En el Mar de China Meridional y el Mar de China Oriental, China aplica tácticas similares frente a Filipinas y Japón, respectivamente, mediante incursiones, coerción marítima y la presencia constante de guardacostas, con el objetivo de erosionar gradualmente el control y la credibilidad de las alianzas regionales lideradas por Estados Unidos.

La dimensión político-estratégica también es clave. Pekín utiliza la cuestión de Taiwán como elemento de presión diplomática sobre Washington, especialmente en relación con las ventas de armamento y las negociaciones bilaterales. En conjunto, la estrategia china busca debilitar la voluntad política de sus adversarios, normalizar su presencia coercitiva en áreas disputadas y reducir la credibilidad de las garantías de seguridad estadounidenses.

El principal riesgo no radica únicamente en un conflicto armado, sino también en una escalada accidental provocada por incidentes recurrentes y por la creciente proximidad operacional entre fuerzas militares y paramilitares, que ya sería parte del conflicto, en su fase crisis. Frente a este escenario, los países afectados deberían fortalecer la coordinación entre aliados, mejorar sus capacidades de vigilancia y disuasión, y establecer reglas claras de enfrentamiento que permitan reducir el riesgo de errores de cálculo y contener el avance gradual de China en el Indo-Pacífico.

[7]   Línea en forma de U que China utiliza en su cartografía para reclamar la mayor parte del Mar de China Meridional con base en supuestos «derechos históricos».

Conclusión

Las operaciones en la zona gris empleadas por China se han consolidado como uno de los principales instrumentos de su estrategia para ampliar gradualmente su influencia en el Indo-Pacífico sin recurrir a un conflicto armado abierto. A través de una combinación de presión militar limitada, coerción económica, operaciones informativas y cibernéticas, así como del uso de actores civiles y paramilitares, Pekín busca modificar el statu quo regional mientras mantiene la confrontación por debajo del umbral de una guerra convencional.

El análisis de los casos de Taiwán, el Mar de China Meridional y el Mar de China Oriental demuestra que China aplica un patrón estratégico coherente: incrementar gradualmente la presión sobre sus adversarios mediante acciones ambiguas y persistentes, destinadas a erosionar la capacidad de respuesta política y militar de los Estados afectados y de sus aliados.
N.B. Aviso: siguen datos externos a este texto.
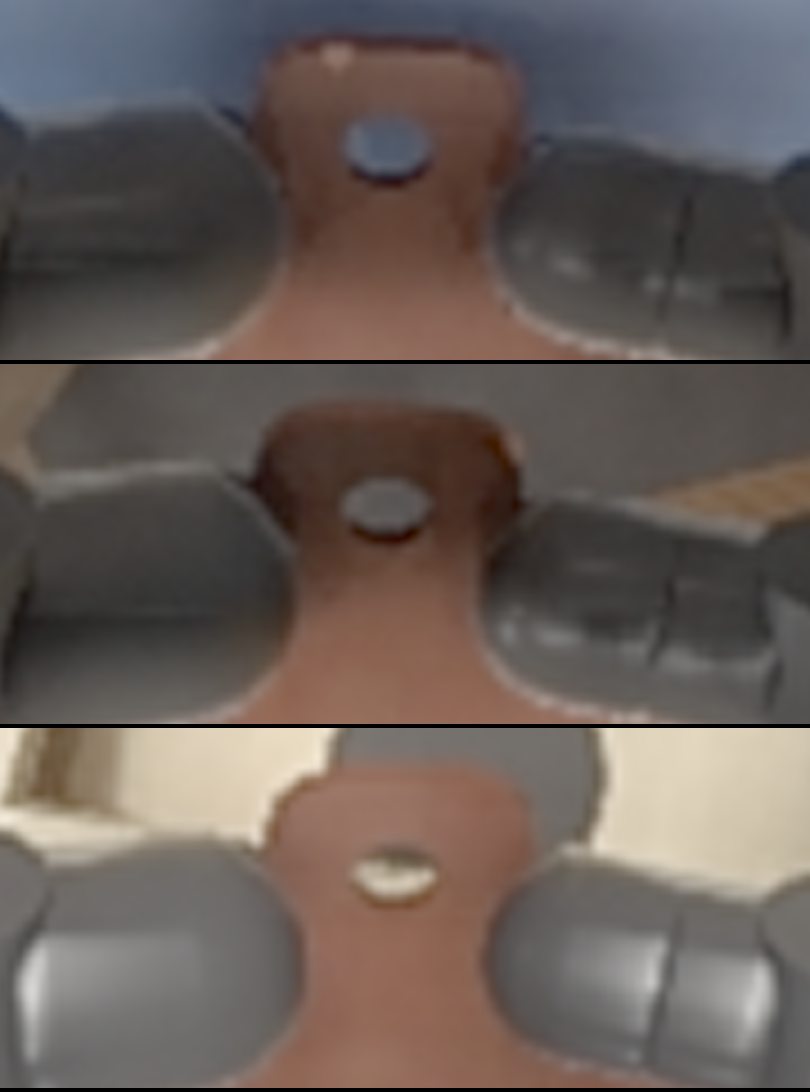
Taiwán continúa siendo el principal foco de tensión estratégica, como se vio en la reciente cumbre entre los presidentes Xi y Trump en Pekín. Las acciones chinas evidencian un esfuerzo sostenido por aumentar la presión psicológica, política y operativa sobre Taipéi, mientras Pekín utiliza la cuestión taiwanesa como instrumento de negociación y de presión diplomática frente a Washington.
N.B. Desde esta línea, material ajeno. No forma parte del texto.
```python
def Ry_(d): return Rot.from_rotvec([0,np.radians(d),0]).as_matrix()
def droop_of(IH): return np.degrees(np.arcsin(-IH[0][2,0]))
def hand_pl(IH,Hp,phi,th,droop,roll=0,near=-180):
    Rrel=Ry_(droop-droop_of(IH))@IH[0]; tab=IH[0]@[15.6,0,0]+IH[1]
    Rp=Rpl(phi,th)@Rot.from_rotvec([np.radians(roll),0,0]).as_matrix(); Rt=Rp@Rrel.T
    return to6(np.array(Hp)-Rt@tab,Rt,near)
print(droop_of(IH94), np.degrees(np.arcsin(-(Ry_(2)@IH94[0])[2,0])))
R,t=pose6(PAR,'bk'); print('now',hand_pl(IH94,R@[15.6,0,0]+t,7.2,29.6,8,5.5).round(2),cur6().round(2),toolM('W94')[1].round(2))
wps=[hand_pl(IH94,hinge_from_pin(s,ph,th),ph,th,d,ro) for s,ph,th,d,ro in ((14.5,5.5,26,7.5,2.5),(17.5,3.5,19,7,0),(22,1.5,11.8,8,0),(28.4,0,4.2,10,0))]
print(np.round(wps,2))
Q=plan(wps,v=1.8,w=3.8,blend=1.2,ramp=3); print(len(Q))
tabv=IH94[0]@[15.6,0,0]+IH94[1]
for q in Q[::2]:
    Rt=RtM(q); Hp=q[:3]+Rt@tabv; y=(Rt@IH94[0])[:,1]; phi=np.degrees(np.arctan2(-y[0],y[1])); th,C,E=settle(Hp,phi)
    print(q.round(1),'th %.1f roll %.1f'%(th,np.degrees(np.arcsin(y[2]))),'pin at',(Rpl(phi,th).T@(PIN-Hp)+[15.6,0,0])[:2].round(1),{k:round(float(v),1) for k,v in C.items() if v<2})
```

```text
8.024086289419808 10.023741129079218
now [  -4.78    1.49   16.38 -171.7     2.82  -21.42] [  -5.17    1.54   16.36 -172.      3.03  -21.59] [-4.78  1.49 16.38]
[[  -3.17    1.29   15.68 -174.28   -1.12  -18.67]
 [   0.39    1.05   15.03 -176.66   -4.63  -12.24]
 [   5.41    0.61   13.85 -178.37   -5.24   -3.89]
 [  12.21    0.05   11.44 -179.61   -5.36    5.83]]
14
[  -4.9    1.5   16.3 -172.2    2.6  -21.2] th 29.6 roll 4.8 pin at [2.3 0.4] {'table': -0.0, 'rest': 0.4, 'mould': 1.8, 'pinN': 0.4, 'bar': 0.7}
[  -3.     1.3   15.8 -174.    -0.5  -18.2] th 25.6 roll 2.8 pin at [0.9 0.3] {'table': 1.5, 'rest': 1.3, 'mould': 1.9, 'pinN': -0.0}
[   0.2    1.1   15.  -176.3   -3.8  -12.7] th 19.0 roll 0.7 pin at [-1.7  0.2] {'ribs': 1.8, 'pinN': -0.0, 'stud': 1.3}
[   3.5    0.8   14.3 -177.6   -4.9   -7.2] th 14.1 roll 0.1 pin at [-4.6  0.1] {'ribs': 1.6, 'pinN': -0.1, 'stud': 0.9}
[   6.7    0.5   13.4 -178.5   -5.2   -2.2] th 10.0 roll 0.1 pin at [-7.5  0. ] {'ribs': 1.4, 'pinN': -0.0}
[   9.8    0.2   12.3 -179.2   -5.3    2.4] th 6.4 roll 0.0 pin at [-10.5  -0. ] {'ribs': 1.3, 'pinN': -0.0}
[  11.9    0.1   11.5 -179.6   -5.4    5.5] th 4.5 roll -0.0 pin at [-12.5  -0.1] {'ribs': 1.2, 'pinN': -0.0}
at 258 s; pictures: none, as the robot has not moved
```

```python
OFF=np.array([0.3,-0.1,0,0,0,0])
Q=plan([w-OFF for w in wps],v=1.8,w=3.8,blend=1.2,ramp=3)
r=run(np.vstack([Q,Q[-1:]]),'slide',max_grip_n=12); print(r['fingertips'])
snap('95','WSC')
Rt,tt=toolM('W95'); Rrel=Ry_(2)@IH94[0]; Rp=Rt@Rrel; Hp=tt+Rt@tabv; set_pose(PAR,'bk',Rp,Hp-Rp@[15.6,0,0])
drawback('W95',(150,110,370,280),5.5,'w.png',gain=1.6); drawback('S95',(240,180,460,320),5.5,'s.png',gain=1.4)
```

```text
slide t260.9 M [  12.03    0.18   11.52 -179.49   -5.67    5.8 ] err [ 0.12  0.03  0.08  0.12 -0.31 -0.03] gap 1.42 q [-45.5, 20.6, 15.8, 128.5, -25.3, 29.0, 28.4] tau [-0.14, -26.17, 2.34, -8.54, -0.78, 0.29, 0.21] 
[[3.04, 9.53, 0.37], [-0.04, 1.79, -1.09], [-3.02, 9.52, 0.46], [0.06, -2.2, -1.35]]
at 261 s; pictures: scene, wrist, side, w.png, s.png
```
En paralelo, en el Mar de China Meridional y en torno a las islas Senkaku/Diaoyu, China mantiene una política de presencia constante y coerción marítima destinada a consolidar sus reclamaciones territoriales y reforzar su posición estratégica. Estas acciones incrementan el riesgo de incidentes y de escaladas involuntarias, especialmente debido a la creciente interacción entre fuerzas militares, guardacostas y actores paramilitares en espacios reducidos y altamente disputados.

En consecuencia, el principal desafío para los actores regionales no consiste únicamente en prevenir un conflicto convencional, sino también en responder eficazmente a una competencia estratégica prolongada caracterizada por la ambigüedad, la presión gradual y el desgaste político. Frente a este escenario, será fundamental fortalecer la coordinación entre aliados, mejorar las capacidades de vigilancia, resiliencia y disuasión, y desarrollar marcos de respuesta más adaptados a las dinámicas propias de la «zona gris» para reducir el riesgo de errores de cálculo en el Indo-Pacífico.